D'Aulaire's Book of Greek Myths, Saheli? I think I had that one myself. I'm not actually sure what illustration she was working from for this one. She just showed up with it. Maybe she indepenently invented the design!

The freakier illustrations in D'Aulaire's gave me nightmares for years as a kid.

Which isn't to say that Zoe and Violet may not well be made of sterner stuff than I.

there is no less stern stuff. they're made of, like, marshmallow fluff.

John, I had the same experience as Dave, except my G4 PowerBook was only 1.5 GHz and I only had 1.5 gigs of RAM. I did use Time Machine for backup; it wasn't completely transparent, but nothing was lost. Also, I had to replace a RAM chip in addition to the internal drive.

Things don't seem notably slower under Leopard, & I typically run with 3 or 4 browser windows w/ multiple tabs each, Word, Entourage, Photoshop (& Bridge) & this or that open. There seems to be more disk accessing (Time Machine doing its record-keeping) and that can be annoying occasionally.

Your system should be fine with Leopard. Have no idea why it kicked your disk out. Did you get any intelligible warning or error message? In any event, I've concluded that computing technology is inherently vulnerable to sunspots, gamma rays, hexes, and other mysterious phenomena.

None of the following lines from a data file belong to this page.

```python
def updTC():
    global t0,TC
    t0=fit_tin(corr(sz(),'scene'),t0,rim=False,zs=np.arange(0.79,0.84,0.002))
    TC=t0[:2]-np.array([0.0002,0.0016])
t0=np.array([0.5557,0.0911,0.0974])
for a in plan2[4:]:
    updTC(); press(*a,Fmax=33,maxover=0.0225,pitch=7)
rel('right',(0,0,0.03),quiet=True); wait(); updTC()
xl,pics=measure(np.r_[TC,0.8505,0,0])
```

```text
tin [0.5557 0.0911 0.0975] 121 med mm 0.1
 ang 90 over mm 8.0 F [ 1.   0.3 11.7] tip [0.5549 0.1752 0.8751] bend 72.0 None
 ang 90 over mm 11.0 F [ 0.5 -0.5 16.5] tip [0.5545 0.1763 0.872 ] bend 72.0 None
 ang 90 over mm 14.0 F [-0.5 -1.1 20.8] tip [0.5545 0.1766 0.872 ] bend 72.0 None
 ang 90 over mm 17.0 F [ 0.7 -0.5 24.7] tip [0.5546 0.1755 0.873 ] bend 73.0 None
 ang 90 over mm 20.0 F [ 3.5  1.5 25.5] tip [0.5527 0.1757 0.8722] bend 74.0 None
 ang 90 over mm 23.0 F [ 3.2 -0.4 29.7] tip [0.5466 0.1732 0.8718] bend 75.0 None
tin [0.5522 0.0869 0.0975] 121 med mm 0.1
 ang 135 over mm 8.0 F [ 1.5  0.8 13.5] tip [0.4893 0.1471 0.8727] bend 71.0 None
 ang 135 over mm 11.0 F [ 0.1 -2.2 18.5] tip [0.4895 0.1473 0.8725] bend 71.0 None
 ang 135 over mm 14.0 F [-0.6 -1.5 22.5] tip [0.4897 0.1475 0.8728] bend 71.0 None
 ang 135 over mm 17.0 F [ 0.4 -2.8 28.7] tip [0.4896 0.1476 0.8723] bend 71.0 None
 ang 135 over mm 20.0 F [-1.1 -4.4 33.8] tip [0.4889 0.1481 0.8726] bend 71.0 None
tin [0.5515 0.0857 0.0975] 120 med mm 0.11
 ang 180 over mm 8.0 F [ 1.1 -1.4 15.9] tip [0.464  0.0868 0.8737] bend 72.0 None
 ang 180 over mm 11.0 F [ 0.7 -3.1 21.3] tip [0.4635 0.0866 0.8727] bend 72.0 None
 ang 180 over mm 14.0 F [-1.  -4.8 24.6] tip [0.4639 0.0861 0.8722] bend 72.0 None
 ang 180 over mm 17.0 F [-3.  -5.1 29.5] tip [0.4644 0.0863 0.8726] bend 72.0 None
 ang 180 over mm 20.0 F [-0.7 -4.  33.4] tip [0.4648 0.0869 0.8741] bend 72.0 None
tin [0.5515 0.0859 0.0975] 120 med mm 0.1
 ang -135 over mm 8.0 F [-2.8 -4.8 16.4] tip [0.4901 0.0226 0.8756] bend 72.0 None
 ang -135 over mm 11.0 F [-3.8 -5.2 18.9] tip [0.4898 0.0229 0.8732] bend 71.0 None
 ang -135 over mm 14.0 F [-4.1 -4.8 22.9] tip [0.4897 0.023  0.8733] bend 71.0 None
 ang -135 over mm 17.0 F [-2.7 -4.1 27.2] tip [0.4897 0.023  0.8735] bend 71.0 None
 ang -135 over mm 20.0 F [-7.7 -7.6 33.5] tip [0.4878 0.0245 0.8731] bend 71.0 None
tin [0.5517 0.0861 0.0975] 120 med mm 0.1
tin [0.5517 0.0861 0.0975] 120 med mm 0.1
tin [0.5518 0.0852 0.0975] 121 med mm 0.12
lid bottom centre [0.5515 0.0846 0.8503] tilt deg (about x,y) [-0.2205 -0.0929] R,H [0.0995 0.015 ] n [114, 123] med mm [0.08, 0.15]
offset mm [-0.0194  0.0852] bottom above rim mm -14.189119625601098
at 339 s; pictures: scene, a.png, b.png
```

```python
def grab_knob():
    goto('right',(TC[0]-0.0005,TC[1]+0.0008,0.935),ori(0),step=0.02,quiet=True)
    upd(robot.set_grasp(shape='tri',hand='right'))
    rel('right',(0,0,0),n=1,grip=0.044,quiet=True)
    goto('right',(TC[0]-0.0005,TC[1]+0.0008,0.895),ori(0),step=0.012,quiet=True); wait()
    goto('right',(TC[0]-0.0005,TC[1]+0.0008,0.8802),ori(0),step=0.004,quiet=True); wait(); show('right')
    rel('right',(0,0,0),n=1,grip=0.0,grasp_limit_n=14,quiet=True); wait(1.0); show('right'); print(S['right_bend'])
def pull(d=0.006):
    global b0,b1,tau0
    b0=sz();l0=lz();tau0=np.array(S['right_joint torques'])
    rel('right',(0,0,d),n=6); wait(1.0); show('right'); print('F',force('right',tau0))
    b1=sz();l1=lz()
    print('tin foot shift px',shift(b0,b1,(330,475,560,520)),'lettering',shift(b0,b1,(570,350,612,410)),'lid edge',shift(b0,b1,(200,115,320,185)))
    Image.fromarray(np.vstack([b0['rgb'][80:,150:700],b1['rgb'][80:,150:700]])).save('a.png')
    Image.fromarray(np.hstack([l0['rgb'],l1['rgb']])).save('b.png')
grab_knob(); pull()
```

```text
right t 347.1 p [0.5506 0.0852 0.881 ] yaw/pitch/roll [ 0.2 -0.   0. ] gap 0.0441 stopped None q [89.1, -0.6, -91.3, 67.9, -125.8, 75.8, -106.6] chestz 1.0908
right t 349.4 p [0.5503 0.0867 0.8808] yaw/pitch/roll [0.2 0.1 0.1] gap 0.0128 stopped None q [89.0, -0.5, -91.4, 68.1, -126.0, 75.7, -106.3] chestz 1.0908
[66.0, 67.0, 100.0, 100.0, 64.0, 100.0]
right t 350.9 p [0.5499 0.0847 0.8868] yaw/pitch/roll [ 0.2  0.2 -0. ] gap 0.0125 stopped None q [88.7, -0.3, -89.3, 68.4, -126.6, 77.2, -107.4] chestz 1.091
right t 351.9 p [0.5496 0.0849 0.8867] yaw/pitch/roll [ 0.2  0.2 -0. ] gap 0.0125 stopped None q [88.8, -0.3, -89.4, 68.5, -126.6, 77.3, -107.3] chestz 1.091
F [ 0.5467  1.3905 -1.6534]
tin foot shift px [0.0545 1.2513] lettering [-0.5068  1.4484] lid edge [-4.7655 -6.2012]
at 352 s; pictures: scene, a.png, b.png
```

I haven't had the chance to test the limits of Time Machine's powers since I haven't replaced the dead drive yet, but when the Powerbook first started misbehaving last fall I invested in a new Mac Mini and sent the Powerbook down to the minor leagues, so no great loss.

My experience with the Mini and its mere 1GB of RAM, by the way, is that Photoshop etc. run fine, but switching between, say, Photoshop and InDesign (generally with a bunch of Safari windows open and iTunes going) can take a while as it can't fit everything in memory at once. But my guess is you won't notice much difference from whatever performance you're seeing under 10.4.

Leopard is not meant for G5 processors, it's Intel only.

If Zoe and Violet can handle the freakier moments of Hayao Miyazaki, they can probably handle D'Aulaire's.

"Leopard is not meant for G5 processors, it's Intel only."

I understand that it optimal, but technically it does work with PPC systems. The question is: will it slow me down?

Maybe I'll just buy another gig of RAM first.

I am running an iMac G5 with exactly the same stats as yours (bought it in December 2004), including the 1 gig in RAM, and I've been running Leopard for several months with no noticeable slowdown.

I don't use Photoshop much and don't have inDesign -- I pretty much just run Firefox, Mail, Google Earth, and NeoOffice with a bit of iTunes and iPhoto.

It may be worth trying the install again before upgrading.

Separately, watch out for unexpected power offs in this vintage of iMac -- I am now on power supply number three on this machine.